Im DRK-Bewegungskindergarten am Schloss wird nicht nur die Motorik der Schützling gefördert, großen Stellenwert nimmt auch das Heranführen an naturwissenschaftliche Phänomene ein. Als „Haus der kleinen Forscher“ wurde die Kita vor einem Jahr zertifiziert – beschritt diesen Weg als erste Einrichtung im Kreis Coesfeld.

Der Drang, die Welt zu erkunden, ist da. Wenn die natürliche Neugierde genug Futter bekommt, kann das die Grundlage für echte Wissenschaftskarrieren legen. Der DRK-Bewegungskindergarten am Schloss gibt diesem Thema breiten Raum und Zeit. Denn das Familienzentrum an der Hiddingseler Straße darf sich „Haus der kleinen Forscher nennen“.

Vor einem Jahr heimste die DRK-Kita diese Auszeichnung ein – als erste Kindertagesstätte im Kreis wurde sie im Juni 2012 zertifiziert; als zweite Einrichtung in Senden hat sich das Familienzentrum Erlengrund diesem Projekt angeschlossen.

Die Begeisterung der Kinder für naturwissenschaftliche Phänomene wird aufgegriffen und in Bahnen gelenkt, damit durchaus systematische Ergebnisse herauskommen.

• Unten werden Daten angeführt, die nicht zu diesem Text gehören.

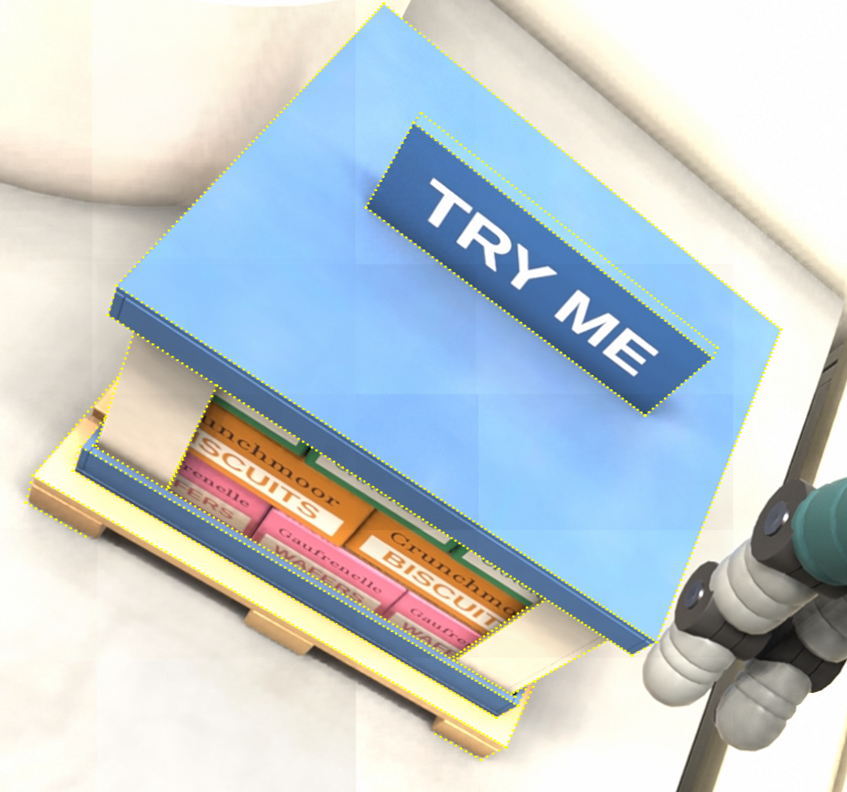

Sogar bei einem abstrakten Thema wie „Zeit“.

Anschaulich wird die verrinnende Zeit (die durch eine Eieruhr verläuft, deren Granulat und Öffnungen unterschiedlich sind) zum Beispiel beim Kochen. Wie sich Garzeiten auswirken, haben die Kinder schnell entdeckt: Bleibt die Möhre knackig, wurde sie kurz erhitzt, ist sie weich, blieb sie länger im Topf.

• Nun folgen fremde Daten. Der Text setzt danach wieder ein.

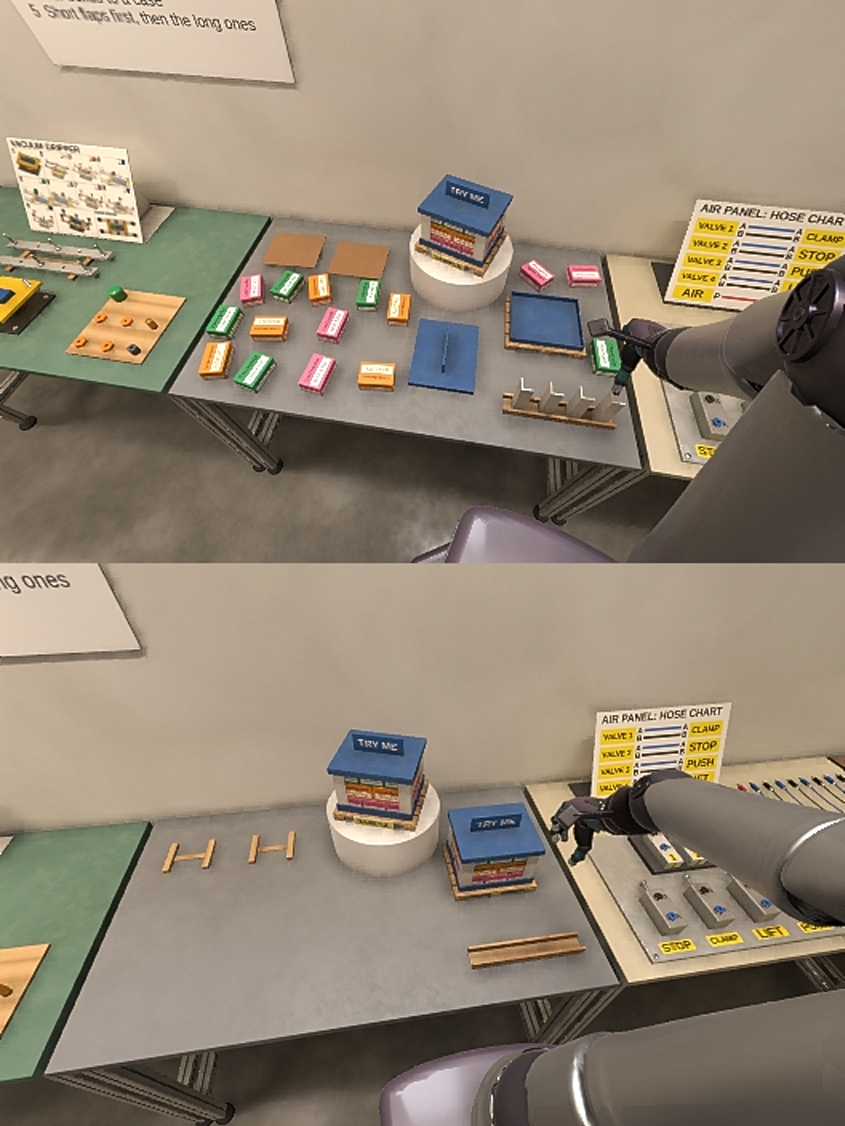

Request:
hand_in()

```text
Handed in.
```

Bevor das Ergebnis per Experiment (empirisch) bestätigt wird, stellen die DRK-Schützlinge mit Erzieherin Andrea Kampmann Vermutungen (Hypothesen) auf. Ein Abfolge wie in der „großen“ Wissenschaft.... Und lecker ist der Spaß auch.

„Wir haben selbst auch nicht immer die perfekte Antwort.”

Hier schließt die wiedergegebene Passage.